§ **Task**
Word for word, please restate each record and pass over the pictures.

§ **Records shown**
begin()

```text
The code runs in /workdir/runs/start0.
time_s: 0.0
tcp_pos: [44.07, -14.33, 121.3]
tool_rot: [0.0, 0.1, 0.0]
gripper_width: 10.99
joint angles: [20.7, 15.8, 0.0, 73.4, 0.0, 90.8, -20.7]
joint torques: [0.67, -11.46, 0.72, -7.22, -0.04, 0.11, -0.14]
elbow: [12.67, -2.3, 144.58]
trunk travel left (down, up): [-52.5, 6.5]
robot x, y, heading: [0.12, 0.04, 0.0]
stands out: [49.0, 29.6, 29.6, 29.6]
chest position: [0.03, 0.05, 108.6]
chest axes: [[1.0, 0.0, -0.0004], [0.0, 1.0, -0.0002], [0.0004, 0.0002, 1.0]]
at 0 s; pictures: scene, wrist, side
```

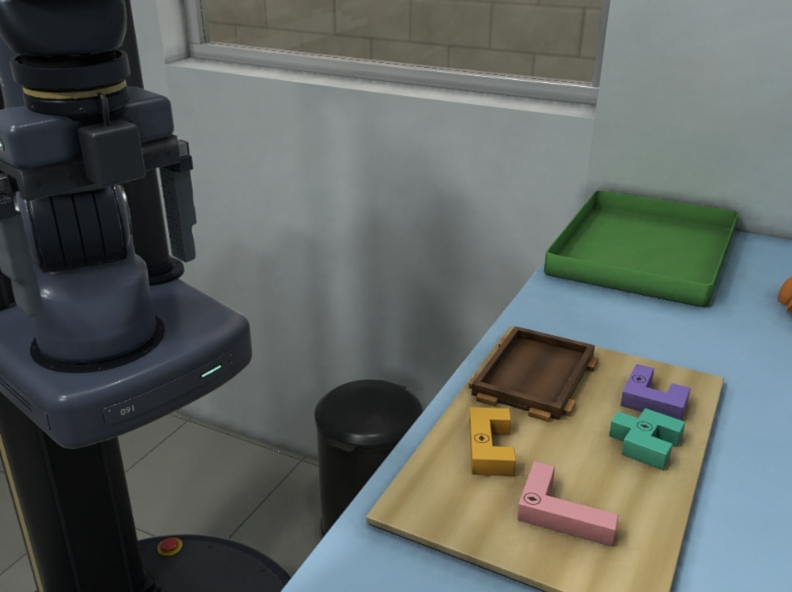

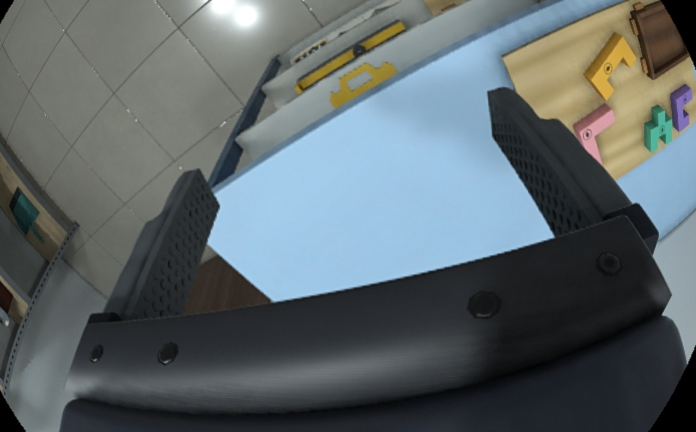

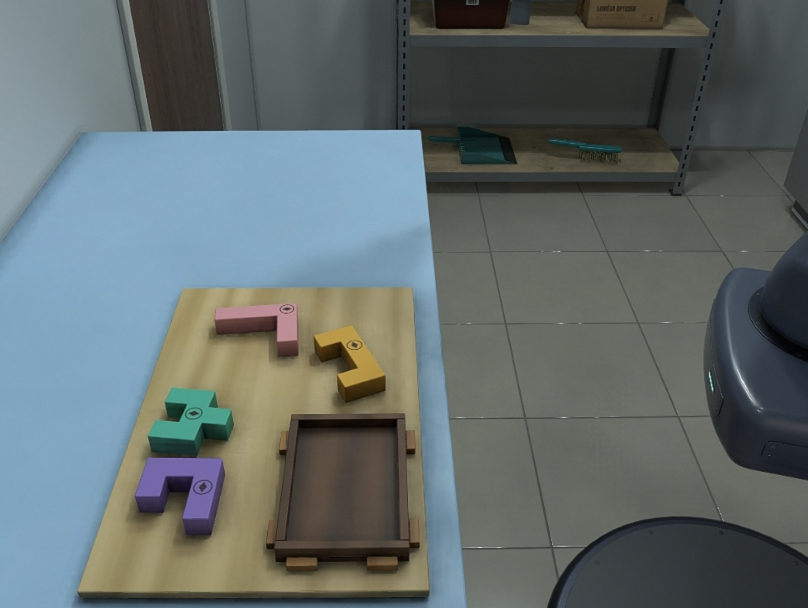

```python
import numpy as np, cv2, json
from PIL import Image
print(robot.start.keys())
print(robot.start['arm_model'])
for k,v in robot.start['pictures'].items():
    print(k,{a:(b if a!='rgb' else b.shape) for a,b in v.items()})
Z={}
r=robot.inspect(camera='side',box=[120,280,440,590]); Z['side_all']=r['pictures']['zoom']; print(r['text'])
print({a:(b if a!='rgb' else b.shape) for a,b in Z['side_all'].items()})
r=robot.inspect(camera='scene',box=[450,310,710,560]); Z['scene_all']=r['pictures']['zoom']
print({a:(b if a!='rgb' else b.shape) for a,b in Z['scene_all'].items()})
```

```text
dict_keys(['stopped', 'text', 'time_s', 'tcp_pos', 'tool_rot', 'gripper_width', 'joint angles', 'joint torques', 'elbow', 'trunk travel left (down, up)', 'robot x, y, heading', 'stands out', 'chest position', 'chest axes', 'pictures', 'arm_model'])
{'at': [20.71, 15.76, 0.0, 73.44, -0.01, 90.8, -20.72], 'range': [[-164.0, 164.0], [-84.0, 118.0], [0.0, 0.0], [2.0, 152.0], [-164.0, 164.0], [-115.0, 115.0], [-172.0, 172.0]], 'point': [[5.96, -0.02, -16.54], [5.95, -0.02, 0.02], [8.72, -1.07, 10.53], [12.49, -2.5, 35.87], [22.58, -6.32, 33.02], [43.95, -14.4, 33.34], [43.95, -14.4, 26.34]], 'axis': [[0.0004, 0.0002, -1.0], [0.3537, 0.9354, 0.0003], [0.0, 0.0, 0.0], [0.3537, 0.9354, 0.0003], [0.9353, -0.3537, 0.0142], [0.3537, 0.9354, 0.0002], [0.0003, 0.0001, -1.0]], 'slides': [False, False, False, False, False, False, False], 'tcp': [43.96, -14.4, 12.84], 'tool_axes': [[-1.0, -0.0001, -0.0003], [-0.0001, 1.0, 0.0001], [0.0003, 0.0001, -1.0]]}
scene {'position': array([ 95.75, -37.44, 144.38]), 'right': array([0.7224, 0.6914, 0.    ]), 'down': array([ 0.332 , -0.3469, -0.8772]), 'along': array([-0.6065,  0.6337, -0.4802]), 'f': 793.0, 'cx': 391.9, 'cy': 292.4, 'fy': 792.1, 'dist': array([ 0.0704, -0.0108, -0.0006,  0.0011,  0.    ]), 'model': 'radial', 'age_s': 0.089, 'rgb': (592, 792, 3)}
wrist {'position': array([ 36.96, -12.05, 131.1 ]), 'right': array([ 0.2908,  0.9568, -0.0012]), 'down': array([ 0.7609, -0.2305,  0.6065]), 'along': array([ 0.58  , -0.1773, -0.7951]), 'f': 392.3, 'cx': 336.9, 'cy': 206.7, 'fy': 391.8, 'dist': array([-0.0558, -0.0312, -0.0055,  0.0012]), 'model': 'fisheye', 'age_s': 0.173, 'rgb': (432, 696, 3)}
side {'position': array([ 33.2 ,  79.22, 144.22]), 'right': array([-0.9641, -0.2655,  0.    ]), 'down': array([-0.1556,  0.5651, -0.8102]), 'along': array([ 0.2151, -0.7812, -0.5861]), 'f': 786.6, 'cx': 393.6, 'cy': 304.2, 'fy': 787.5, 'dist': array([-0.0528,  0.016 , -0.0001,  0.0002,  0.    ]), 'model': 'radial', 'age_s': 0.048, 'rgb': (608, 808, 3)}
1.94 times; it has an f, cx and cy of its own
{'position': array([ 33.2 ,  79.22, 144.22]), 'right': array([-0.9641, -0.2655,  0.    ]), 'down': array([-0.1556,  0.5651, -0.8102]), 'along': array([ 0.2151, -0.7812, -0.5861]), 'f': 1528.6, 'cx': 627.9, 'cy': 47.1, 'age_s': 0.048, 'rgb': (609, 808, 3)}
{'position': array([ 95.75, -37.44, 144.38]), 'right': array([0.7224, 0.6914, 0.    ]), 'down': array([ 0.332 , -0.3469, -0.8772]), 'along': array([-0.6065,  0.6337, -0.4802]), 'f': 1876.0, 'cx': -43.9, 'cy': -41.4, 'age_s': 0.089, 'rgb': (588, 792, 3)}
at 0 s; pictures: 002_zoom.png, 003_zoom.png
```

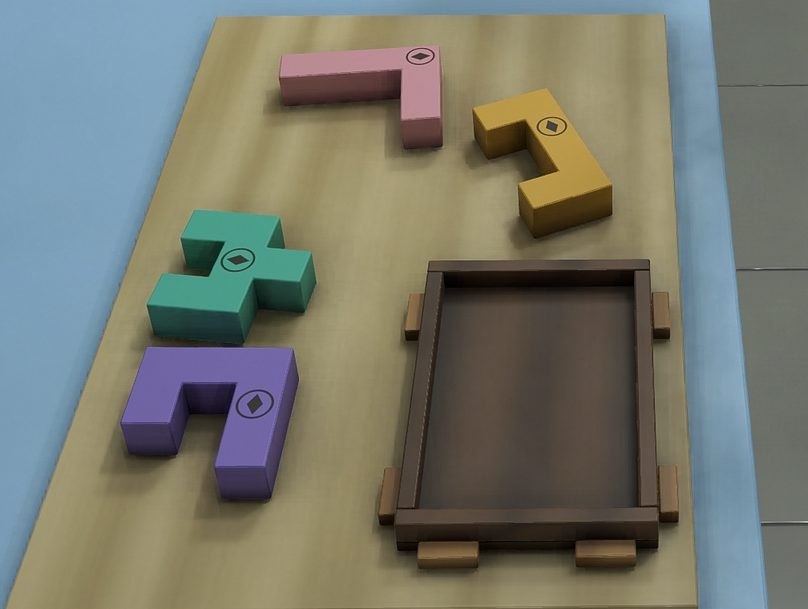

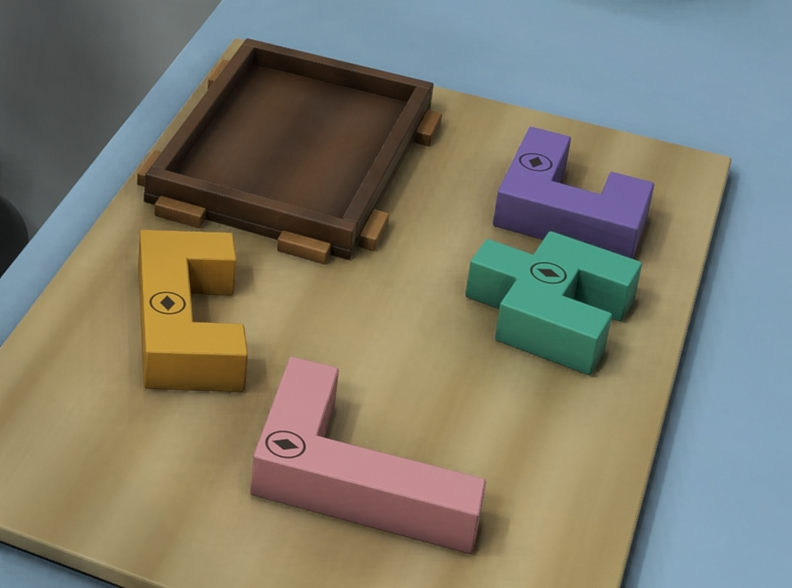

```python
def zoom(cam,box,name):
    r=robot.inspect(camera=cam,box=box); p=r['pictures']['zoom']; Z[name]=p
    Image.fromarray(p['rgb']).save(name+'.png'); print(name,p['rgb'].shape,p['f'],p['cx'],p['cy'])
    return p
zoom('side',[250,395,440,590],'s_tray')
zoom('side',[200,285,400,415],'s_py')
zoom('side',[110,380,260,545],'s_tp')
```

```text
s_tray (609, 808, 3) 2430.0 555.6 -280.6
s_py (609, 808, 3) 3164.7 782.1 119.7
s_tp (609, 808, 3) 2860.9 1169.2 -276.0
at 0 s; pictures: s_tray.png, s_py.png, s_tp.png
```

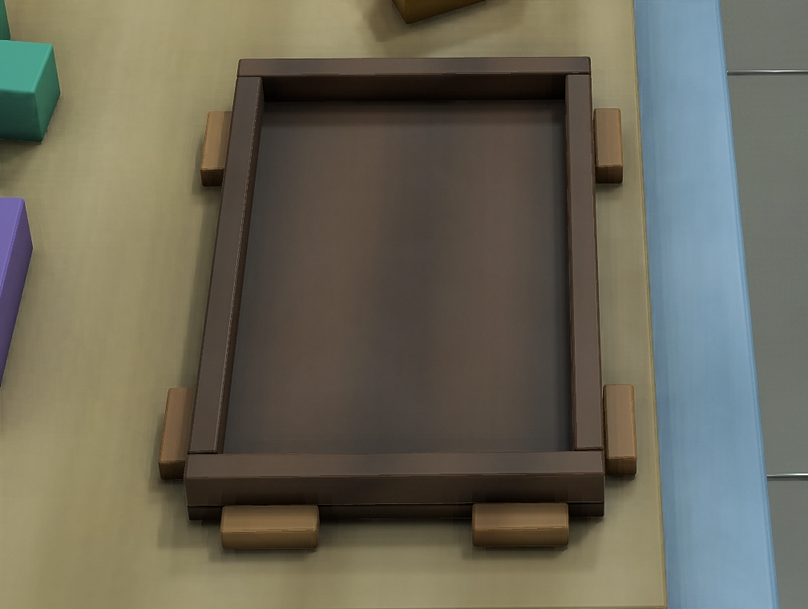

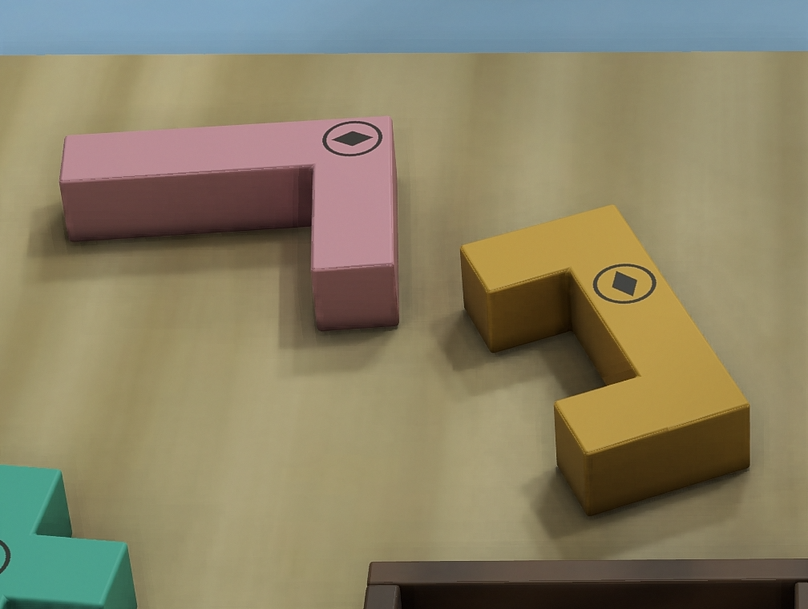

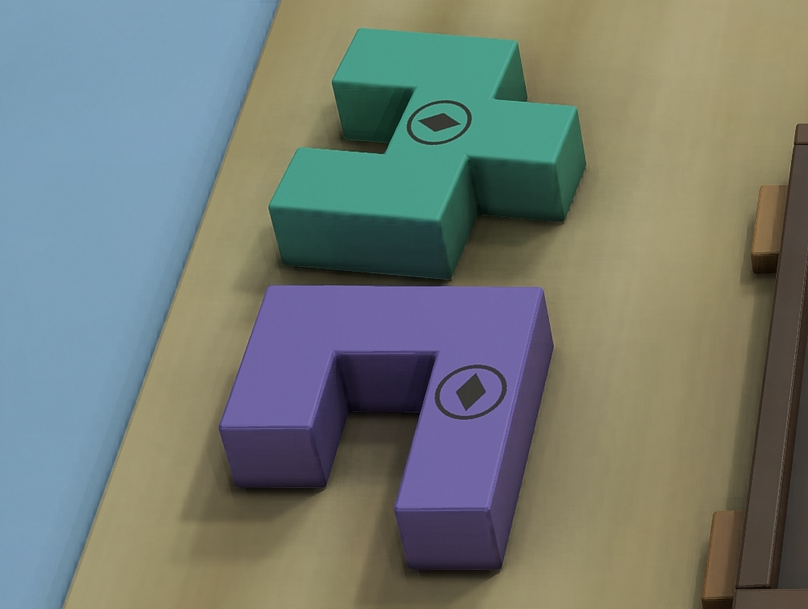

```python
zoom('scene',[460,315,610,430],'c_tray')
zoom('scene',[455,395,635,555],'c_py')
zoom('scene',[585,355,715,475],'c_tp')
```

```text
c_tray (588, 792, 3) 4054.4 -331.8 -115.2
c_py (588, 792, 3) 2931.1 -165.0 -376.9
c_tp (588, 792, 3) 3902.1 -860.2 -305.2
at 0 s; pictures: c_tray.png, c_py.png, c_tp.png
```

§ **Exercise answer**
begin()

```text
The code runs in /workdir/runs/start0.
time_s: 0.0
tcp_pos: [44.07, -14.33, 121.3]
tool_rot: [0.0, 0.1, 0.0]
gripper_width: 10.99
joint angles: [20.7, 15.8, 0.0, 73.4, 0.0, 90.8, -20.7]
joint torques: [0.67, -11.46, 0.72, -7.22, -0.04, 0.11, -0.14]
elbow: [12.67, -2.3, 144.58]
trunk travel left (down, up): [-52.5, 6.5]
robot x, y, heading: [0.12, 0.04, 0.0]
stands out: [49.0, 29.6, 29.6, 29.6]
chest position: [0.03, 0.05, 108.6]
chest axes: [[1.0, 0.0, -0.0004], [0.0, 1.0, -0.0002], [0.0004, 0.0002, 1.0]]
at 0 s; pictures: scene, wrist, side
```




```python
import numpy as np, cv2, json
from PIL import Image
print(robot.start.keys())
print(robot.start['arm_model'])
for k,v in robot.start['pictures'].items():
    print(k,{a:(b if a!='rgb' else b.shape) for a,b in v.items()})
Z={}
r=robot.inspect(camera='side',box=[120,280,440,590]); Z['side_all']=r['pictures']['zoom']; print(r['text'])
print({a:(b if a!='rgb' else b.shape) for a,b in Z['side_all'].items()})
r=robot.inspect(camera='scene',box=[450,310,710,560]); Z['scene_all']=r['pictures']['zoom']
print({a:(b if a!='rgb' else b.shape) for a,b in Z['scene_all'].items()})
```

```text
dict_keys(['stopped', 'text', 'time_s', 'tcp_pos', 'tool_rot', 'gripper_width', 'joint angles', 'joint torques', 'elbow', 'trunk travel left (down, up)', 'robot x, y, heading', 'stands out', 'chest position', 'chest axes', 'pictures', 'arm_model'])
{'at': [20.71, 15.76, 0.0, 73.44, -0.01, 90.8, -20.72], 'range': [[-164.0, 164.0], [-84.0, 118.0], [0.0, 0.0], [2.0, 152.0], [-164.0, 164.0], [-115.0, 115.0], [-172.0, 172.0]], 'point': [[5.96, -0.02, -16.54], [5.95, -0.02, 0.02], [8.72, -1.07, 10.53], [12.49, -2.5, 35.87], [22.58, -6.32, 33.02], [43.95, -14.4, 33.34], [43.95, -14.4, 26.34]], 'axis': [[0.0004, 0.0002, -1.0], [0.3537, 0.9354, 0.0003], [0.0, 0.0, 0.0], [0.3537, 0.9354, 0.0003], [0.9353, -0.3537, 0.0142], [0.3537, 0.9354, 0.0002], [0.0003, 0.0001, -1.0]], 'slides': [False, False, False, False, False, False, False], 'tcp': [43.96, -14.4, 12.84], 'tool_axes': [[-1.0, -0.0001, -0.0003], [-0.0001, 1.0, 0.0001], [0.0003, 0.0001, -1.0]]}
scene {'position': array([ 95.75, -37.44, 144.38]), 'right': array([0.7224, 0.6914, 0.    ]), 'down': array([ 0.332 , -0.3469, -0.8772]), 'along': array([-0.6065,  0.6337, -0.4802]), 'f': 793.0, 'cx': 391.9, 'cy': 292.4, 'fy': 792.1, 'dist': array([ 0.0704, -0.0108, -0.0006,  0.0011,  0.    ]), 'model': 'radial', 'age_s': 0.089, 'rgb': (592, 792, 3)}
wrist {'position': array([ 36.96, -12.05, 131.1 ]), 'right': array([ 0.2908,  0.9568, -0.0012]), 'down': array([ 0.7609, -0.2305,  0.6065]), 'along': array([ 0.58  , -0.1773, -0.7951]), 'f': 392.3, 'cx': 336.9, 'cy': 206.7, 'fy': 391.8, 'dist': array([-0.0558, -0.0312, -0.0055,  0.0012]), 'model': 'fisheye', 'age_s': 0.173, 'rgb': (432, 696, 3)}
side {'position': array([ 33.2 ,  79.22, 144.22]), 'right': array([-0.9641, -0.2655,  0.    ]), 'down': array([-0.1556,  0.5651, -0.8102]), 'along': array([ 0.2151, -0.7812, -0.5861]), 'f': 786.6, 'cx': 393.6, 'cy': 304.2, 'fy': 787.5, 'dist': array([-0.0528,  0.016 , -0.0001,  0.0002,  0.    ]), 'model': 'radial', 'age_s': 0.048, 'rgb': (608, 808, 3)}
1.94 times; it has an f, cx and cy of its own
{'position': array([ 33.2 ,  79.22, 144.22]), 'right': array([-0.9641, -0.2655,  0.    ]), 'down': array([-0.1556,  0.5651, -0.8102]), 'along': array([ 0.2151, -0.7812, -0.5861]), 'f': 1528.6, 'cx': 627.9, 'cy': 47.1, 'age_s': 0.048, 'rgb': (609, 808, 3)}
{'position': array([ 95.75, -37.44, 144.38]), 'right': array([0.7224, 0.6914, 0.    ]), 'down': array([ 0.332 , -0.3469, -0.8772]), 'along': array([-0.6065,  0.6337, -0.4802]), 'f': 1876.0, 'cx': -43.9, 'cy': -41.4, 'age_s': 0.089, 'rgb': (588, 792, 3)}
at 0 s; pictures: 002_zoom.png, 003_zoom.png
```



```python
def zoom(cam,box,name):
    r=robot.inspect(camera=cam,box=box); p=r['pictures']['zoom']; Z[name]=p
    Image.fromarray(p['rgb']).save(name+'.png'); print(name,p['rgb'].shape,p['f'],p['cx'],p['cy'])
    return p
zoom('side',[250,395,440,590],'s_tray')
zoom('side',[200,285,400,415],'s_py')
zoom('side',[110,380,260,545],'s_tp')
```

```text
s_tray (609, 808, 3) 2430.0 555.6 -280.6
s_py (609, 808, 3) 3164.7 782.1 119.7
s_tp (609, 808, 3) 2860.9 1169.2 -276.0
at 0 s; pictures: s_tray.png, s_py.png, s_tp.png
```




```python
zoom('scene',[460,315,610,430],'c_tray')
zoom('scene',[455,395,635,555],'c_py')
zoom('scene',[585,355,715,475],'c_tp')
```

```text
c_tray (588, 792, 3) 4054.4 -331.8 -115.2
c_py (588, 792, 3) 2931.1 -165.0 -376.9
c_tp (588, 792, 3) 3902.1 -860.2 -305.2
at 0 s; pictures: c_tray.png, c_py.png, c_tp.png
```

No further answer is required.